Plumbing – How to cut down a bathroom wall drain

bathroomplumbingsink

I am doing a minor renovation on our second bathroom, and I have run into a problem.

I was able to remove the old vanity,mirror, etc., and repair the drywall. The water valves both leaked, so I removed and replaced both of those. The new vanity (Godmorgon from Ikea) is installed, but now I've run into a slight problem.

The drawer for the vanity hits the wall drain, with about an inch needed for clearance, plus whatever is needed for installing the drain piping from the sink. Also, the drain piping that came with the sink (Also from Ikea) is much smaller than the wall piping.

I've attached 3 photos of what it looks like, where do I go from here?

Wall piping with Ikea tubing

enter image description here

Wall piping:

enter image description here

Drawer needing clearance:

enter image description here

Best Answer

You'd need to reduce the entrance (easy, fittings are made) and RAISE the pipe in the wall (possible but a relatively huge amount of work/expense.) So I'm not quite sure what you mean with "cut down" the drain pipe.
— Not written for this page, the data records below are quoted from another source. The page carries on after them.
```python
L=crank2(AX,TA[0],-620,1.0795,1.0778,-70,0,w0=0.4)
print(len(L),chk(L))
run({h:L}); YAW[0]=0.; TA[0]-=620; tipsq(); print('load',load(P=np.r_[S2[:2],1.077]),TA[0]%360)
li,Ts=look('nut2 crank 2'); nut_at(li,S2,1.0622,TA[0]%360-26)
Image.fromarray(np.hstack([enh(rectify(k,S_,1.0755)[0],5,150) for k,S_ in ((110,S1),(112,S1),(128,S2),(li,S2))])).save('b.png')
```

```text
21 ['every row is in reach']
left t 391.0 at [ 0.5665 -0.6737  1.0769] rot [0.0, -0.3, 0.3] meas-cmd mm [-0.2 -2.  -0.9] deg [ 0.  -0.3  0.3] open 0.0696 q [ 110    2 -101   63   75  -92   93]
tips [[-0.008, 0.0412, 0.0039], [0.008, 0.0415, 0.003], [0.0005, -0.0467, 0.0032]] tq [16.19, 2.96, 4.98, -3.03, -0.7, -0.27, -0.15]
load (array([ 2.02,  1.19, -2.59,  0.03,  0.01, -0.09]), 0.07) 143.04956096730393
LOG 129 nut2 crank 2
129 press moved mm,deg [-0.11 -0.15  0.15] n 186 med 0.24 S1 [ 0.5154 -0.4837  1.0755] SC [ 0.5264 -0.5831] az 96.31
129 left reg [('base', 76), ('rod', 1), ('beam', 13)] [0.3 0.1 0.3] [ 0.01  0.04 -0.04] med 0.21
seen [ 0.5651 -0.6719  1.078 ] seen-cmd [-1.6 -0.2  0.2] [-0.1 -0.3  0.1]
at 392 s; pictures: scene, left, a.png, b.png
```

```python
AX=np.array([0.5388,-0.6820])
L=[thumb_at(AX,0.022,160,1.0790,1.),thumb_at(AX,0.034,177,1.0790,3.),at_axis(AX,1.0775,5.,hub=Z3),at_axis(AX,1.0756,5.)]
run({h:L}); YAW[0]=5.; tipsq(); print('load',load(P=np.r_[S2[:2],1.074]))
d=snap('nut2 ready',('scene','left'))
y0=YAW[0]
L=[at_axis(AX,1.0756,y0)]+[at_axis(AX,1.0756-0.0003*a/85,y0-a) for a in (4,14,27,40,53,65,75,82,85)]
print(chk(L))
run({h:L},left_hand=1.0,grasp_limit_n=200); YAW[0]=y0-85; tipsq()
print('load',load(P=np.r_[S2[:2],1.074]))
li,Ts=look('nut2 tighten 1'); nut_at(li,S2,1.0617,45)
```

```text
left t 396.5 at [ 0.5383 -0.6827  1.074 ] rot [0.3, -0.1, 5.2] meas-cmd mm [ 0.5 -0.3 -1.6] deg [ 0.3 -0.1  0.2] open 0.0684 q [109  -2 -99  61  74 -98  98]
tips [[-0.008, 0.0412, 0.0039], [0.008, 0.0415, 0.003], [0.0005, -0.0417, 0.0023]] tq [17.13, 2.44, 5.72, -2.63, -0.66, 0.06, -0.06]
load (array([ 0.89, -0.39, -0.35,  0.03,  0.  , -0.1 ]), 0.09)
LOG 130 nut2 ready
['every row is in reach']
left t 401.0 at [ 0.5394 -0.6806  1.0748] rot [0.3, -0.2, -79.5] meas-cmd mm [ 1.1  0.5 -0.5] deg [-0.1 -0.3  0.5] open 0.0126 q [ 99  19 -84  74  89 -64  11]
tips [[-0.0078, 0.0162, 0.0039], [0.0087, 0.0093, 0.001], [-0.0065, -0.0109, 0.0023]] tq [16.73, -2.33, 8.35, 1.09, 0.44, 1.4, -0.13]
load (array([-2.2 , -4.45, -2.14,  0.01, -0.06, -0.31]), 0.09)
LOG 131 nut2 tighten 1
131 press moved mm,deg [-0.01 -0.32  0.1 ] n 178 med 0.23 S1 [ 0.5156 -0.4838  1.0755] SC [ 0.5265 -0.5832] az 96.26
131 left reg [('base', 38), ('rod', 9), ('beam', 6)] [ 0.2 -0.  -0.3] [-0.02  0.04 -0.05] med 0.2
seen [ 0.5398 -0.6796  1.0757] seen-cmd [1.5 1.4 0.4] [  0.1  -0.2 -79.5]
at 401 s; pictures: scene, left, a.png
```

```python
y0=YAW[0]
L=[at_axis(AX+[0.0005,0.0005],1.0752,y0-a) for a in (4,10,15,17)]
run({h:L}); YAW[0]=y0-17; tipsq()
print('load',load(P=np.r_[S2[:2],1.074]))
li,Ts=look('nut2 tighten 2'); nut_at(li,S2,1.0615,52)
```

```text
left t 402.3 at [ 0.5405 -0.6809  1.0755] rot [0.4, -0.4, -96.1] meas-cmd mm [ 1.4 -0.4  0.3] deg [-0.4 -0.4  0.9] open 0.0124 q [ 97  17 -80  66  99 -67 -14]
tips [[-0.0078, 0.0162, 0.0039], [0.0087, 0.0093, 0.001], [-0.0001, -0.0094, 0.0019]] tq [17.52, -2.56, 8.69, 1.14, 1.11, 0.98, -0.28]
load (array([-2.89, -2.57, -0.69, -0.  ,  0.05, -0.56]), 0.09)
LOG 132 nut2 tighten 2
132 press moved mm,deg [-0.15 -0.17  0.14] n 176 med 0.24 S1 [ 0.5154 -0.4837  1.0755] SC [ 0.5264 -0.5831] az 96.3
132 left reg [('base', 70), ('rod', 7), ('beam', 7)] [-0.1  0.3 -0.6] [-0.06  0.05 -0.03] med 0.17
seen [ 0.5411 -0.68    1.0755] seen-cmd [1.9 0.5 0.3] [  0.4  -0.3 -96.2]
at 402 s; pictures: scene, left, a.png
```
As shown in the pictures, I'm inclined to say cut a notch in the back of the drawer for pipe clearance, and get the reducer you need to go from the drain you have to the tailpiece (the Ikea plumbing you have.)

Alternatively, cut as much as you need off the base of the vanity unit, but if you've already mounted it, that will be a pain, and if you like the height of the countertop now, it would change.

Responding to comment - if it's glued ABS pipe (as I would appear to be) you'd cut it off at the back of the fitting that's on there and glue on an elbow - there appears to be enough pipe behind the fitting to do that. If threaded, you'd unscrew the fitting and screw on an elbow. Reduced or not reduced it will run into the drawer if going straight out. I'm unclear where you are going to fit plumbing and traps with two drawers evidently in the space they'll need, unless there's some sort of room off to one side.

Additional note: - you really should fill in around those water pipes. That type of convenient opening into the back of cabinets is loved by The Uninvited Guests That Travel and/or Live In The Walls.